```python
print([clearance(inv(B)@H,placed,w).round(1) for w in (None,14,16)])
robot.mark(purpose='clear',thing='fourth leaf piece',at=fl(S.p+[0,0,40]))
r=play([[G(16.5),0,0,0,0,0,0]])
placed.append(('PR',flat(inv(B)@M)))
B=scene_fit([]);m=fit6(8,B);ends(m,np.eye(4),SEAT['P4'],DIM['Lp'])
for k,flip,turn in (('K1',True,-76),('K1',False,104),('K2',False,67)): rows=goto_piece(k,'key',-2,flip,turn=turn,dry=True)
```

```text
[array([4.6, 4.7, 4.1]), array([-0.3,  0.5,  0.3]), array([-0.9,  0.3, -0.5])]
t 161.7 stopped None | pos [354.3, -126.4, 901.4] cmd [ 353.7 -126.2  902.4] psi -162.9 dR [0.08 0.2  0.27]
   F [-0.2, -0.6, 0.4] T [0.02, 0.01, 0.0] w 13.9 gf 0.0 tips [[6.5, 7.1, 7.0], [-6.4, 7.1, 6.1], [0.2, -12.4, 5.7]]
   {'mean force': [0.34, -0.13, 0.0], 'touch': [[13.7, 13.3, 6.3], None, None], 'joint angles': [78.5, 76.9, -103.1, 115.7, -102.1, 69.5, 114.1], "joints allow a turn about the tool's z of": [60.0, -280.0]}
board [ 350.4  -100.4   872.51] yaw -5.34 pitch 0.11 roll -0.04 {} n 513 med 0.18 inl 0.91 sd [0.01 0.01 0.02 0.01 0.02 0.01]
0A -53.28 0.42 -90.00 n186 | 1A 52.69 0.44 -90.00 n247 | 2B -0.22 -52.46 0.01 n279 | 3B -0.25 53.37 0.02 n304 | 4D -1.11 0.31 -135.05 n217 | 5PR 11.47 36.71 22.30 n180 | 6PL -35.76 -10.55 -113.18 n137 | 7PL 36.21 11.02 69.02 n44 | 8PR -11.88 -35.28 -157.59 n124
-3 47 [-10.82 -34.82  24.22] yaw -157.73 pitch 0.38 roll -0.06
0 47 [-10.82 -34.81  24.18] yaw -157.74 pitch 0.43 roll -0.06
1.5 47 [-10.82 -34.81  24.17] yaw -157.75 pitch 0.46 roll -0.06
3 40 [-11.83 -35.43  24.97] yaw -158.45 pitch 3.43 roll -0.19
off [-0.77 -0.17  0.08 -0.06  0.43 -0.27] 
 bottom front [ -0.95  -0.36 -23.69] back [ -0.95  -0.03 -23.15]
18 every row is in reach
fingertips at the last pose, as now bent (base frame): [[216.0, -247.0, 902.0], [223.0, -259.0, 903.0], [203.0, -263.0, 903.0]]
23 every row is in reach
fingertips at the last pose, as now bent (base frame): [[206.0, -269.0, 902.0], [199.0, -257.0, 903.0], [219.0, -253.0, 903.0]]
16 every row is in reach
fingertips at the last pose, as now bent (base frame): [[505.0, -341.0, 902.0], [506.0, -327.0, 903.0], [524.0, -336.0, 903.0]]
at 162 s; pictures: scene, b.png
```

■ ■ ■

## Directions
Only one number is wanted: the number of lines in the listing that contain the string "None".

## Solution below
3